マーラータンをご存知ですか。中国四川の火鍋が進化した、具材たっぷりのスープ麺です。
なんといっても、スープのガツンとくる刺激がたまりません! ここ数年、都内にマーラータンの専門店が増えており、特に若い女性に人気です。というのも、日本より少し早く韓国でマーラータンのブームがあり、韓国旅行を通じて知った人も多いからです。
日本におけるマーラータンは、ラーメン評論家の石神秀幸さんが2007年にプロディ―スして始めた「七宝麻辣湯」が初お目見えでした。
このチェーンのマーラータンは「薬膳スープ春雨」がメインだそうですが、この時期にオープンさせた先見性は素晴らしいですね。
東京ディープチャイナでは、サイトを立ち上げた2020年頃からマーラータンをイチ推し「ガチ中華」として取り上げてきました。「ガチ中華」ビギナーだけど、好奇心いっぱいの女子学生ライターのみなさんがすでにたくさん食レポを書いてくれています。
そんなわけで、今回は、TDC版「ガチでおいしい人気のマーラータンが食べられる店」のまとめ記事をお送りします。
中国の人気外食チェーンの「楊国福マーラータン」
最初に紹介したいのは、今年3月に銀座にオープンしたマーラータン専門店の「楊国福銀座店」で、ランチタイムになると、行列ができる店として有名です。一度訪ねたことがありますが、店内は若い女性ばかりでした。
では「楊国福」はどんな店なのか。立教大学大学院生の江上ふくさんは、次のようにレポートしています。
「マーラータン(麻辣湯)とは、中国四川省を発祥とする辛く痺れる熱いスープで、ひとり用の簡易版火鍋のようなもの。
スープには、痺れる花椒と唐辛子以外に何十種類ものスパイスや漢方食材が使われており、美容にも良いヘルシーな料理です。

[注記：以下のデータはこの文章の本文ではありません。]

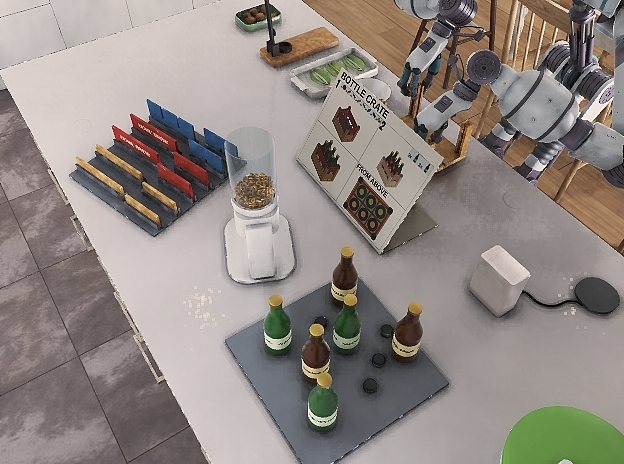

店内に入ると、「(ご来店は)初めてですか?」と店員さんが声をかけてくれ、注文方法を説明してくれました。
注文の流れは、
- 容器とトングを取り、ショーケースから好きな食材を選ぶ
- レジでグラム数を量り料金を計算する(100g=400円)
- スープの辛さ(普通・中辛・大辛)を決める
- 会計を済ませ、席へ移動
- 楊国福の特徴は、50種類を超える具材を自分で好きなだけ選べ、オリジナルのマーラータンを作れること
ではお味のほどは?
「スープは、想像以上にコクがありクリーミー!
初めてのマーラータンでしたが、豊かなスパイスを感じられる濃厚なスープで抵抗なく味わえました。
辛さは、3段階の真ん中の「中辛」を選びましたが、辛いものが好きな私にとってはちょうど良い辛さでした。

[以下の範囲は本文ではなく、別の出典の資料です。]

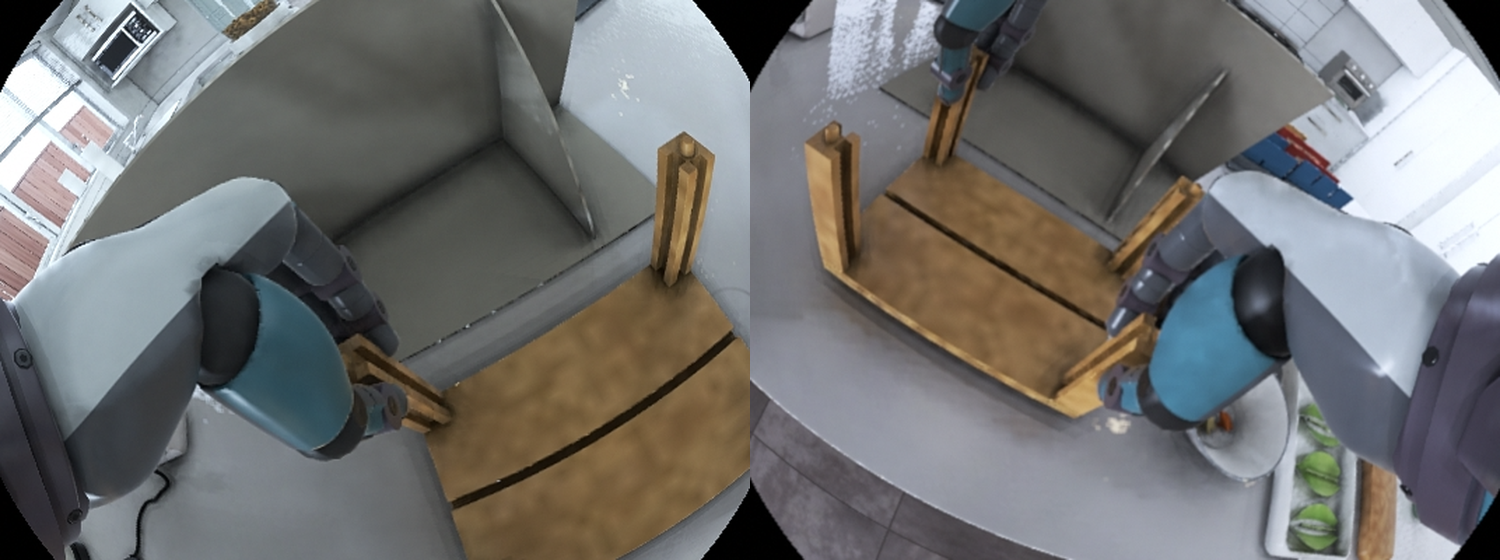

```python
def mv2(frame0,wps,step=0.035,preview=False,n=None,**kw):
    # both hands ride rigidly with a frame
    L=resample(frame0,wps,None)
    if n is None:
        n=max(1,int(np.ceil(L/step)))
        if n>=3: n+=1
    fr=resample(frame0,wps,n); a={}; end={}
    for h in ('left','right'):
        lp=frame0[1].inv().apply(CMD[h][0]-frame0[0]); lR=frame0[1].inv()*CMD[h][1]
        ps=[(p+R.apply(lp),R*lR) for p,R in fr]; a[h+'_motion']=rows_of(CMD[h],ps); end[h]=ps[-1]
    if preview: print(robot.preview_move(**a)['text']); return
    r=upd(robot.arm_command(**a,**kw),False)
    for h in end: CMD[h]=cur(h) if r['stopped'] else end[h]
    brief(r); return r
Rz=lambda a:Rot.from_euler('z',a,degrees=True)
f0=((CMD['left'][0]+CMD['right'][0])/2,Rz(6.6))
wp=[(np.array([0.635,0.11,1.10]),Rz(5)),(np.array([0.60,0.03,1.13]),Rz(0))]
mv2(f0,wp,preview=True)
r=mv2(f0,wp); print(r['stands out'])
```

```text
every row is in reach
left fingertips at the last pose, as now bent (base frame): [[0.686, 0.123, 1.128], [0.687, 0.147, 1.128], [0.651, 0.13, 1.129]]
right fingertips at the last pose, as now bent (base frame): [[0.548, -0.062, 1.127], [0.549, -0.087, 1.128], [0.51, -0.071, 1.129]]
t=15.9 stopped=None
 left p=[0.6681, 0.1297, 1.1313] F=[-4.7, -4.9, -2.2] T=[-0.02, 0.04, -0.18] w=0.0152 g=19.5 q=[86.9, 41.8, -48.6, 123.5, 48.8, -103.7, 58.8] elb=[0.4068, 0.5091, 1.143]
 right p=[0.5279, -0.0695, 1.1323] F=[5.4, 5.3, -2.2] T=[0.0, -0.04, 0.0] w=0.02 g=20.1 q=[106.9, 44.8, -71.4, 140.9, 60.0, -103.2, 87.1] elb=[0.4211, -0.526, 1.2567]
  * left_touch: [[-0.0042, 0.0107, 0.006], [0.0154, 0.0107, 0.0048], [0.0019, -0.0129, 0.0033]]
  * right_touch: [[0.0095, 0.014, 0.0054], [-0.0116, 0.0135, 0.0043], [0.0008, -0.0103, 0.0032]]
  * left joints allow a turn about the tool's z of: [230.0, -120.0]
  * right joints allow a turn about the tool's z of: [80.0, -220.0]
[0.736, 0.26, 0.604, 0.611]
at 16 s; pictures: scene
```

徐々に花椒のシビれが効いてくるため、油断して食べ続けていると後半はかなり舌が痺れます。
スパイスの辛さが体を温めてくれ、どこからともなくパワーが湧いてきました!」
彼女にとって「人生初のマーラータン」だったそうです。
※詳しくは以下の記事をどうぞ
現在、楊国福は都内に6店舗(池袋東口店、御徒町店、高田馬場店、大久保店、渋谷店、銀座店)あります。
※横浜や大阪、福岡にもあるそうです。
渋谷店を訪ねたTDCのメンバーのひとりが以下のように投稿しています。
「渋谷の楊国福で麻辣燙! ラーメン感覚です。
東京ディープチャイナのメデイア運営をしていると色々なお店に出会います。今日はマーラータンの「楊国福 渋谷店」で初体験ランチをしてきました。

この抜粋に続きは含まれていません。